Kami memiliki contoh klasik determinisme lingkungan dalam penjelasan yang diberikan oleh beberapa antropolog abad kesembilan belas. Mereka mengaitkan fakta bahwa suatu budaya lebih jauh dari daerah tropis dengan tingkat kompleksitas budaya dan perkembangan teknologi yang lebih tinggi karena, menurut mereka, iklim tropis lebih ramah daripada iklim dingin, memiliki lebih banyak sumber daya.
Budaya tropis, memiliki akses yang lebih mudah ke sumber daya tersebut, memiliki kehidupan yang lebih nyaman dan tidak harus mengembangkan strategi bertahan hidup yang rumit, tidak seperti mereka yang tinggal di tempat dingin, yang mengembangkan kecerdasan yang lebih besar.

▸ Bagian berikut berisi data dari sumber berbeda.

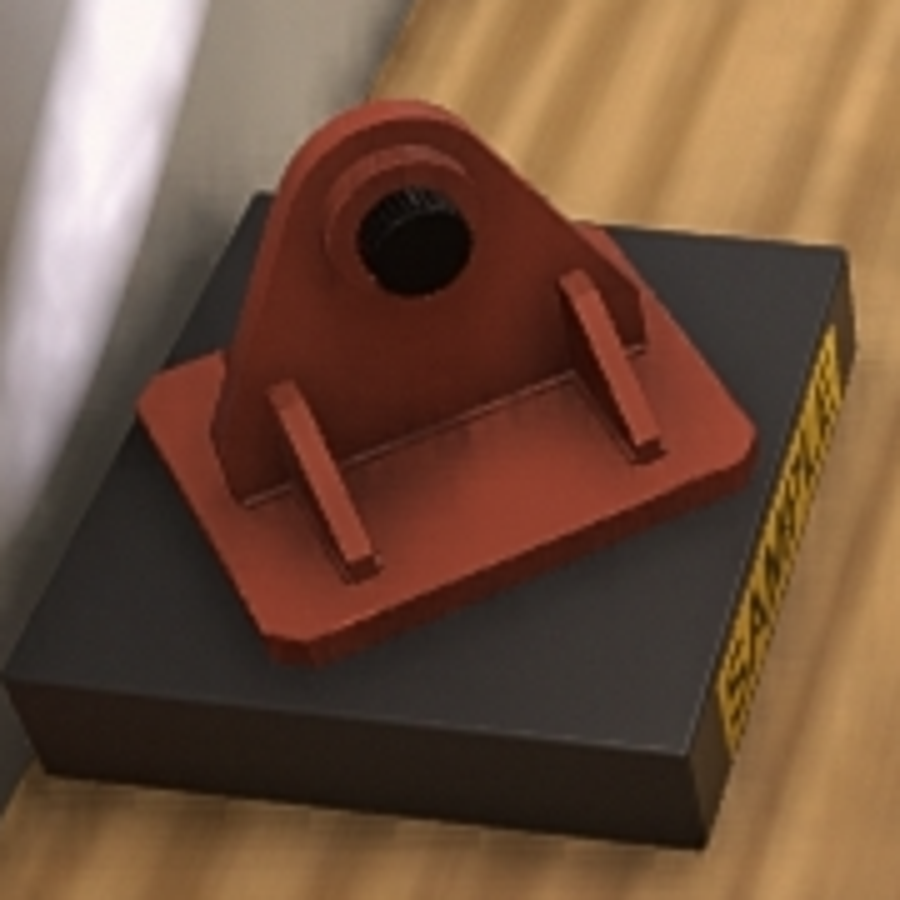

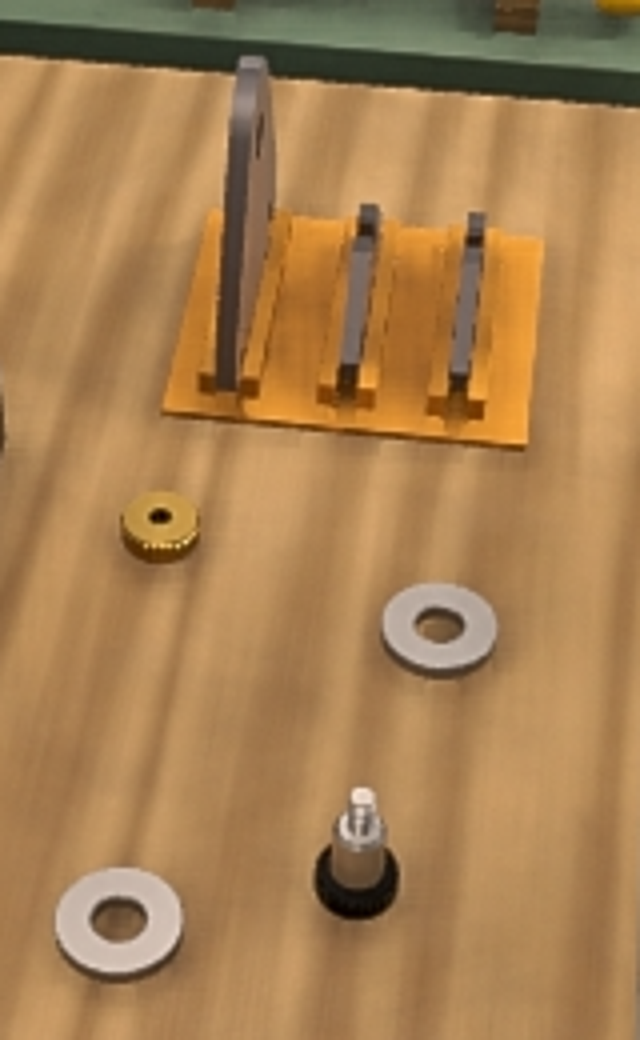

Contoh determinis lingkungan lainnya adalah gagasan bahwa budaya pulau memiliki budaya yang sangat berbeda dari budaya kontinental, terutama karena isolasi fisiknya.
Meskipun dengan berlalunya waktu, transportasi ke pulau-pulau telah meningkat, dengan lebih mudah untuk masuk dan keluar dari mereka dan, pada gilirannya, kontak antar budaya yang lebih besar, penduduk pulau mana pun memiliki gagasan untuk menjadi bagian dari dunia lebih konservatif dan tertutup, “murni”, daripada penduduk wilayah kontinental.
latar belakang klasik
Meskipun gagasan modern tentang determinisme lingkungan berasal dari abad ke-19, perlu disebutkan bahwa gagasan bahwa lingkungan dapat mempengaruhi budaya suatu kelompok manusia sudah cukup tua. Pemikir klasik besar seperti Strabo, Plato dan Aristoteles berpendapat bahwa karakteristik iklim Yunani adalah apa yang memungkinkan orang Yunani menjadi peradaban yang lebih maju dibandingkan dengan masyarakat di wilayah yang lebih hangat atau lebih dingin, memiliki iklim yang ramah tetapi tidak cukup untuk tidak mengembangkan masyarakat dan pengetahuan yang canggih.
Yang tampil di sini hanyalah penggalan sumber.